I've had loads of alu bikes, and apart from the mini-velo none of them was jarring. Least of all is the Bullitt (a long john). It is by far the least "jarring" bike I own (it even feels "soft" at times). The Omnium cargo (Ti) feels much stiffer than the Bullitt, but it is not jarring despite the oversized tubes compared to the steel version (steel omnium). It just feels stiff as it should be when you carry a lot of weight.

I think you're confusing lack of flex with "jarring". I don't think flex is a good thing, regardless of the material. In fact, you have to have a minimum of stifness to the rear frame to use a Rohloff hub, if not, it will jump gears or not shift properly. I have seen some titanium bikes with the same diameter as a steel version, you don't want that as that is making the whole bike more flexy than the steel version.
Carbon can be made as stiff as you want it, or as flexible as you want it. It all depends. It's not the material choice that makes the difference, it is how you implement it.

But it doesn't matter. My preferred metal is titanium. When it does flex due to loads, you don't fatigue it like you would an alu frame, and you don't have the weight or corrosion of steel. Carbon is great for some things too.

My fork on the Omnium is steel. Luckily, it isn't a super expensive fork, so if it begins to rust, is otherwise damaged, or I suspect it is rusting inside, I can buy a new one for little money. That said, I'd prefer a fork made from (oversized) titanium for weight, ease of mind, strength, and corrosion resistance.
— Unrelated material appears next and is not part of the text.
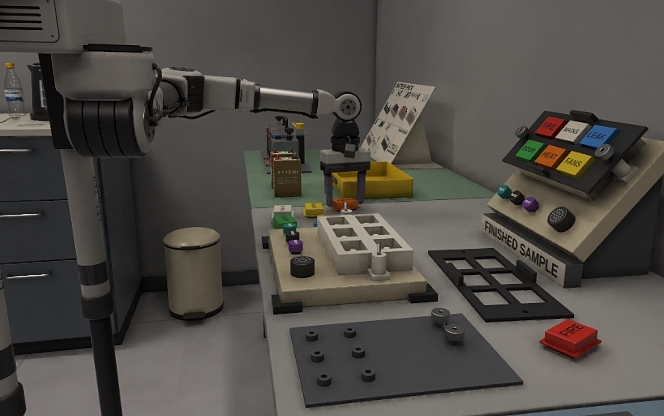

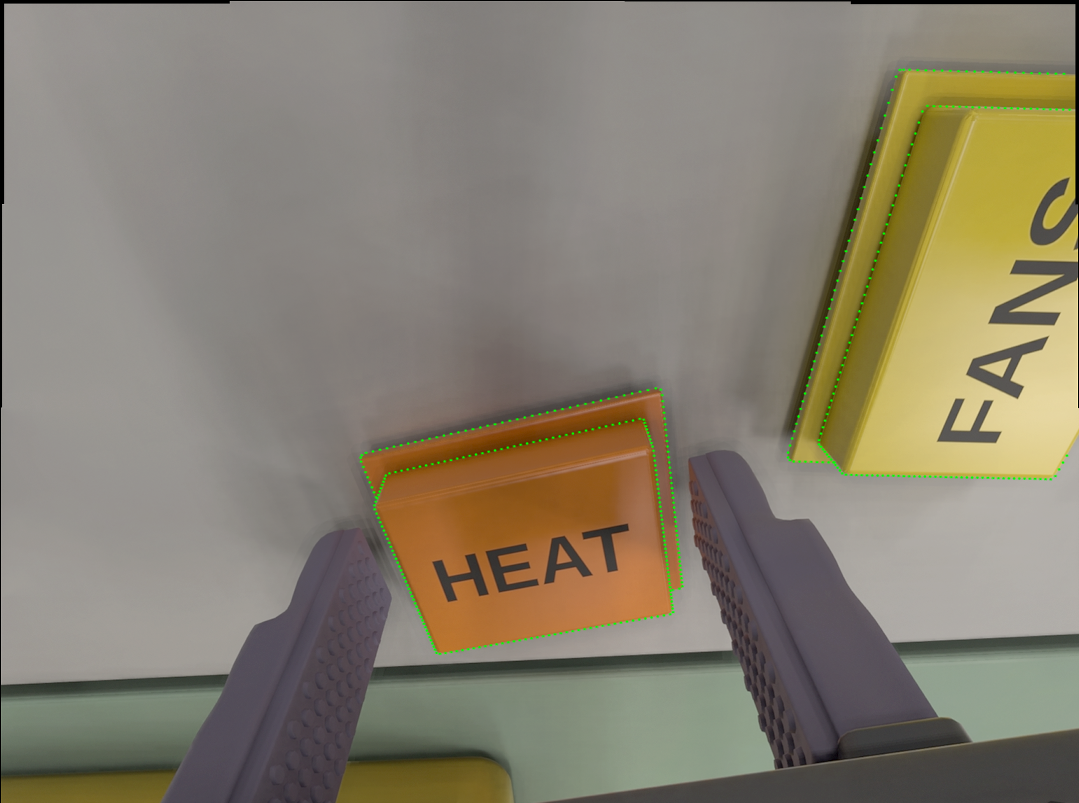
I'd consider a BMX vert fork from CF if I could figure out how to attach a tab for the steerer rod (both my cargo bikes employ steerer rods).A custom titanium fork would not have that problem.
Agree with you that stiffness is obviously better for power transfer, but there are strategic points in the frame which would benefit from a slight amount of compliance.
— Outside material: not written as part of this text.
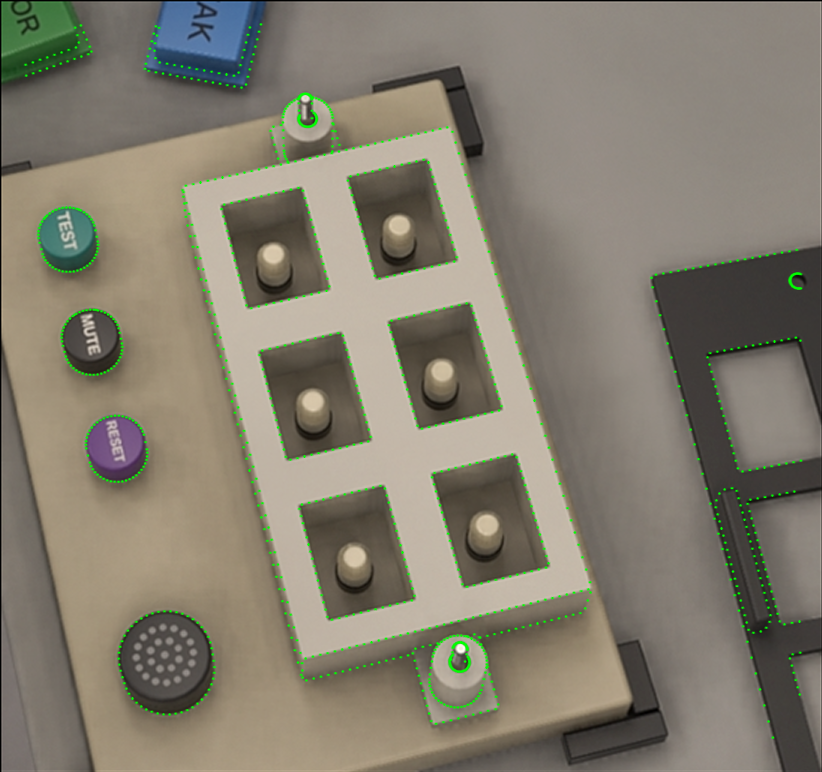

First off, try building a steel frame. See if you can make a good one. Once you do, keep trying with aluminum. If you're good enough, titanium is your next bet. Then you'll be simply the best.

Considering that the majority of us ride a frame which wasn't built by us, we feel like we must have such high standards while disregarding the very foundation of what allowed bicycle frames to adopt into contemporary carbon, titanium and alloy counterparts.